We pull apart a bit then and I wince when I look down at the front of him plastered with my wet outline. “Sorry,” I apologize with a crooked smile.

“I kinda like it,” he says, his hands going to his abdomen where the top of my bikini had been pressed. Of course he would. I smack his arm and he tilts his back and laughs. Griff comes over and lifts me right off the dock in front of him. 

“Surprise, Haylee!” he chuckles and plants a kiss on my temple before setting me back down.

“How long have you known?” I ask him wondering how long the two of them have kept this from me all while I've been miserable. 

“About two weeks,” he smiles and I felt my face fall. I could have looked forward to this for two weeks? “Just kidding! He just called me yesterday when he bought the airline ticket.” I sigh with relief and feel Chase snake one arm around my waist. I turn to face him and with my hands behind his neck, pull him down to kiss me. He slides his hands down to my bottom and picks me up, my legs automatically wrapping around his waist. We never break the kiss as he begins to move along the dock toward the shore. His tongue is clashing with mine and I have no idea how he's doing it, but he keeps kissing me as he walks us all the way up to Griff's house. 

“See you guys later!” Max calls out with a chuckle from down at the dock before Chase pulls the door open, while still holding me with one hand and kissing me senseless. He begins to climb the stairs and we bump into the wall on the way. I giggle into his mouth and I feel him smile as well. I feel like maybe I should just set my feet down and make this climb easier on him, but he must have known what I am thinking because he grips my thighs even tighter, effectively keeping my body pinned to his. Somehow we make it to the top of the stairs and around the corner into Griff's brother's room where he has stayed before. I hear the door slam closed and I'm caught off guard as he spins me around and I find myself pressed up against the door by his body, letting my legs slide down to the floor. His hands are on the door on either side of my head, caging me in. He holds his head back to look me in the eyes. His lips are inches from mine and his gaze is intense and laced with desire. I feel the power of him, so close to me. My chest is heaving for air between us. I can feel the heat of his breath on my lips and I trace my lower lip with my tongue. He groans and squeezes his eyes closed before he crushes his mouth to mine. 

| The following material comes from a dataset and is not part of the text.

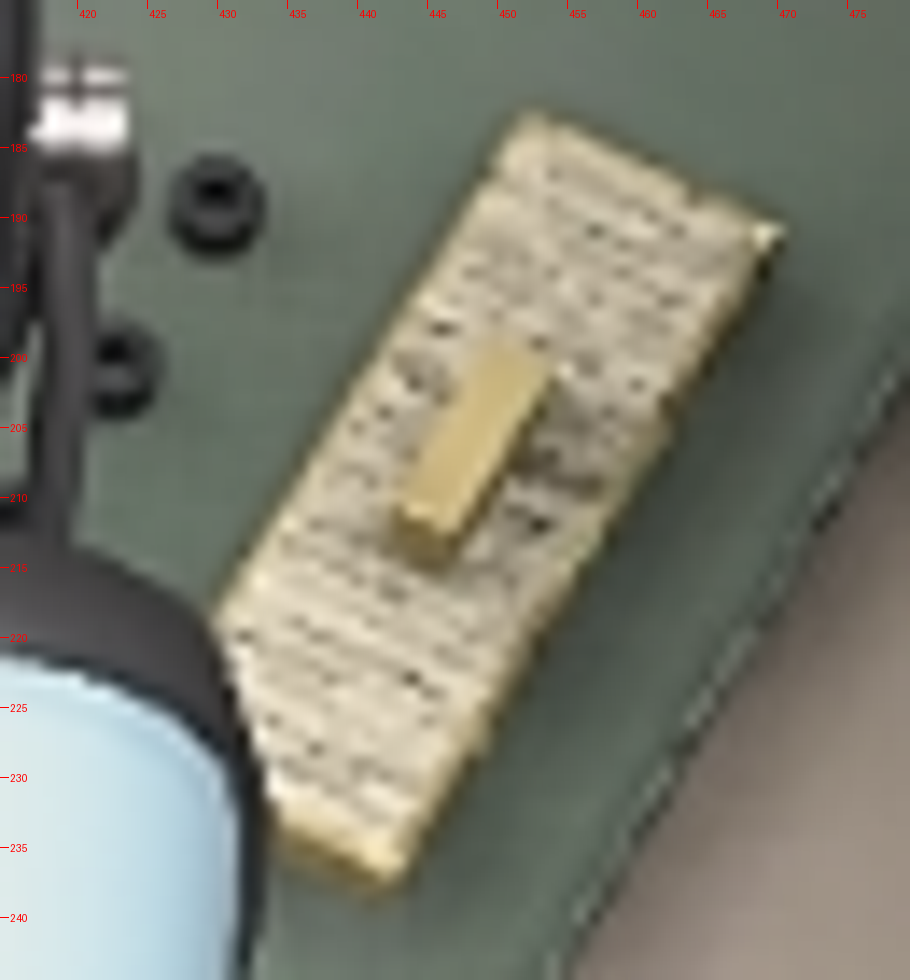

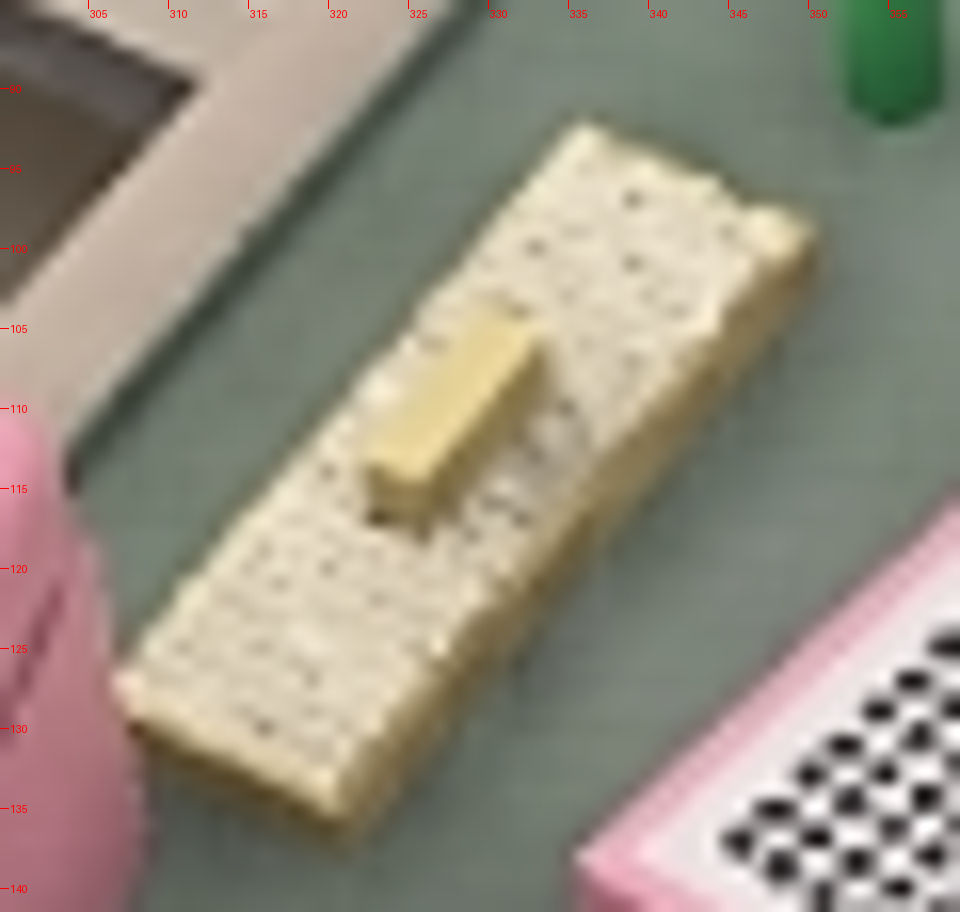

I feel like I'm burning up inside, aching for his touch. Our mouths aren't enough. I arch my back, bringing my stomach into contact with the hard planes of his hips and abdomen. Another groan comes from the back of his throat, and I dig my fingers into the muscles of his back, trying to pull him closer.

He pushes off from the wall and with his hands firmly on my waist, spins me around and walks us backward until the backs of my legs come into contact with the side of the bed. I fall backwards onto the bed and he is covering me with his body and kissing along my neck. I run my fingers through his silky hair and tilt my head to the side to give him better access. The room is filled with the scent of him and the sounds of our panting breaths. I'm in total sensory overload. He reaches beneath my back with one hand and releases the tie to my bikini top, tossing it aside. Both his hands cover my breasts while he looks from his hands to my face. The way he looks right now is indescribable. Desire floods my system and his hands on my breasts aren't enough anymore either. I lift my hips up to meet his and he trails his hands down to the crest of each of my hipbones. I watch as he slowly slides my bottom down and off of my body, before he pulls the shirt off his back with one hand. I sit up then and tug at the button of his jeans. Once the clasps are undone I start to slide them down his legs along with his boxers while I lean forward and press kisses along the heated flesh of his abdomen. He hisses and fists my hair in his hands. With slight pressure he pulls my head back by my hair. Not enough to cause any real pain but enough that I know that he is in control. He tugs my hair, making me lay back once again.